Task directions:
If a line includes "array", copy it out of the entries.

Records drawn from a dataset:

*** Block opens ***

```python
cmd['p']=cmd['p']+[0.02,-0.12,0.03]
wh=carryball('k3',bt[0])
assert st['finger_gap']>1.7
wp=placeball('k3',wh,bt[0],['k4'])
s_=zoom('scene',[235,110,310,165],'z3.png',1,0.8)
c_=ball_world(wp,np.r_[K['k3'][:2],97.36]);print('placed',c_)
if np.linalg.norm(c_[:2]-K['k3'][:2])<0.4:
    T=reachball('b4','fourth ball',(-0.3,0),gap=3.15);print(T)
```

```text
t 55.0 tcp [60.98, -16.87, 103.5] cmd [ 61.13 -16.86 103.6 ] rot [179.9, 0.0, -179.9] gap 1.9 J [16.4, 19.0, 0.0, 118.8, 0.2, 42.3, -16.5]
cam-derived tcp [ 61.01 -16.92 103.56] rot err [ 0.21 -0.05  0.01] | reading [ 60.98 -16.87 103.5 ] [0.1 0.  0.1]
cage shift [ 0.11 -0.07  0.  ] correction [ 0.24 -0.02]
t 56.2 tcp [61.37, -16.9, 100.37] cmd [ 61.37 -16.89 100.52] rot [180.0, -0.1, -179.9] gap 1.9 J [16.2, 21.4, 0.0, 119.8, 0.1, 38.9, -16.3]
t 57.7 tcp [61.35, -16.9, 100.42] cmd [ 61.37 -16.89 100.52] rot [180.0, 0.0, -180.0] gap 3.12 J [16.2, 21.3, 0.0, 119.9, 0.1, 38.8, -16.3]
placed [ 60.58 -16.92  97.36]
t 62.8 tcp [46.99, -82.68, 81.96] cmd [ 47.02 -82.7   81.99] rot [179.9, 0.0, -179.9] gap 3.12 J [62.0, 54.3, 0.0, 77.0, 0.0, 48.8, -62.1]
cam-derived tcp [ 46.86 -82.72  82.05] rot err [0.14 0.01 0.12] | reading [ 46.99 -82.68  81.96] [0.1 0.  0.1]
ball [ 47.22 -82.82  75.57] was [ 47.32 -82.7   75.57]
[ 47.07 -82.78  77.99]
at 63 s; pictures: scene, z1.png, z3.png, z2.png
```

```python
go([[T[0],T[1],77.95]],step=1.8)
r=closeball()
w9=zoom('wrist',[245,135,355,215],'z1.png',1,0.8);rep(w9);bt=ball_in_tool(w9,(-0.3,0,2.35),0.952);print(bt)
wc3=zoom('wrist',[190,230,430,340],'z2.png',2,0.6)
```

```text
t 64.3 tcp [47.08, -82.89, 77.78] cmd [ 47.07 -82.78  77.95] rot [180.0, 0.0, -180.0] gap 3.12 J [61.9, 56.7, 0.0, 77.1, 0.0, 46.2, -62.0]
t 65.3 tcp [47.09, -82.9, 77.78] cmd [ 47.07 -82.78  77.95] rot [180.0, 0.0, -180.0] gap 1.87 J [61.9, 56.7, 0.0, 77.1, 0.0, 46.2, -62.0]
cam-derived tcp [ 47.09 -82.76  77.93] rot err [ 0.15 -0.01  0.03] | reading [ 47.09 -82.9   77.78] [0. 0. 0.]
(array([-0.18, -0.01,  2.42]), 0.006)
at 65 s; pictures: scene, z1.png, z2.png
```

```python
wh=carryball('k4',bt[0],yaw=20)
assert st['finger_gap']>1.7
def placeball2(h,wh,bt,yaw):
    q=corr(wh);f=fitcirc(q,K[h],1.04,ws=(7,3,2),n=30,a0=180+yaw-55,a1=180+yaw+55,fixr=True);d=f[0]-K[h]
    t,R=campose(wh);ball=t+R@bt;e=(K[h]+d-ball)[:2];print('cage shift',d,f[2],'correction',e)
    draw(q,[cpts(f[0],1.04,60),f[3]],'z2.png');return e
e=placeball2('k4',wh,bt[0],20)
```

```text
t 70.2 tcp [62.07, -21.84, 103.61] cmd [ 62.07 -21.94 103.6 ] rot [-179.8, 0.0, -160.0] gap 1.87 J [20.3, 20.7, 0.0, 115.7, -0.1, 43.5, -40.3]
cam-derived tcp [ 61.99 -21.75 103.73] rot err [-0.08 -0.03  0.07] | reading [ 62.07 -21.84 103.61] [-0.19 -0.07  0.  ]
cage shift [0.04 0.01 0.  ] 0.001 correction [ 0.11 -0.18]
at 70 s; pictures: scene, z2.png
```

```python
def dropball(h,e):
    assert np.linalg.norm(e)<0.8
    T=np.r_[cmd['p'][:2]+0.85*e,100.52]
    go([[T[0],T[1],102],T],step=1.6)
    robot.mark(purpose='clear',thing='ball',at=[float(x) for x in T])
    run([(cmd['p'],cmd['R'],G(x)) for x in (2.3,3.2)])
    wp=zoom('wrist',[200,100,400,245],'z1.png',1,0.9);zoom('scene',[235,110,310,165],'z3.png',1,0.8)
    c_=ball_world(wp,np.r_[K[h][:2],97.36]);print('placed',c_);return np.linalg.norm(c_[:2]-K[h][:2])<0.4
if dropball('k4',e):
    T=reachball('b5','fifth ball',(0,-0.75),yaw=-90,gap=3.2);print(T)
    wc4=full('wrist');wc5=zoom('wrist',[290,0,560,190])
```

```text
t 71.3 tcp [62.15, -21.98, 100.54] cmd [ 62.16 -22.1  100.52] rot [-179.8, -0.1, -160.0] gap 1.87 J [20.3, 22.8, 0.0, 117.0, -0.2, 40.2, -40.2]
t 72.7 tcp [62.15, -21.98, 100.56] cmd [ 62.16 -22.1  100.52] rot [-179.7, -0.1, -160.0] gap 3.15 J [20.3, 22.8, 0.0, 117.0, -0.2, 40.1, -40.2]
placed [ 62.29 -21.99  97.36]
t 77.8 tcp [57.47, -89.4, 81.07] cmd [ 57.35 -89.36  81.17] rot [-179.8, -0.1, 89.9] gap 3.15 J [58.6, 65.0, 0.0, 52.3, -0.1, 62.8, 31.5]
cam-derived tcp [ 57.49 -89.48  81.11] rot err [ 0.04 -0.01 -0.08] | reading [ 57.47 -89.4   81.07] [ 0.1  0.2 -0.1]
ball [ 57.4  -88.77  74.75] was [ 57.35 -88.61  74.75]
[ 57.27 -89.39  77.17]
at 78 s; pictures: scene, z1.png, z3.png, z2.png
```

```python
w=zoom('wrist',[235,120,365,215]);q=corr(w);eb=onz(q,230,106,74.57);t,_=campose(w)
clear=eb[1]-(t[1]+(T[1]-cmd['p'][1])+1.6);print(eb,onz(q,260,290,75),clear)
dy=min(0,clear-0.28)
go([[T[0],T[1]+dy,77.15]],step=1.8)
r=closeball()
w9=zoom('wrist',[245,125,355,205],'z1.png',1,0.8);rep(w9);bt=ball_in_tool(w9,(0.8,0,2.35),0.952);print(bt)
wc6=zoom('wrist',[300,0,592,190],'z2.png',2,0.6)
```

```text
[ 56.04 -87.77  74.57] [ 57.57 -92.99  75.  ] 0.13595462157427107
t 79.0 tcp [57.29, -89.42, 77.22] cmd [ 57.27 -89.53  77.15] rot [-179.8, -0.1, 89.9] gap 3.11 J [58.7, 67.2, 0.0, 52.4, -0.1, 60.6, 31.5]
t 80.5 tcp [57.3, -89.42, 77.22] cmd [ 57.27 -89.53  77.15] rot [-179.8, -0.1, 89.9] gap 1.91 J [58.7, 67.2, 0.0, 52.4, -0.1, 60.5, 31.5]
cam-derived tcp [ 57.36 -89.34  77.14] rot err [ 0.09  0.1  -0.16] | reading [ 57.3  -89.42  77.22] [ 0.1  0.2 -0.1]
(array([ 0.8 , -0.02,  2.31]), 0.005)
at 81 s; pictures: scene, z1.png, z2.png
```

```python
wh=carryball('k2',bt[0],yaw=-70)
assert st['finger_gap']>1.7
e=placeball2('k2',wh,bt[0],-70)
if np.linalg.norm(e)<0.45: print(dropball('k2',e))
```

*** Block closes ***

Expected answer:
(array([-0.18, -0.01,  2.42]), 0.006)
(array([ 0.8 , -0.02,  2.31]), 0.005)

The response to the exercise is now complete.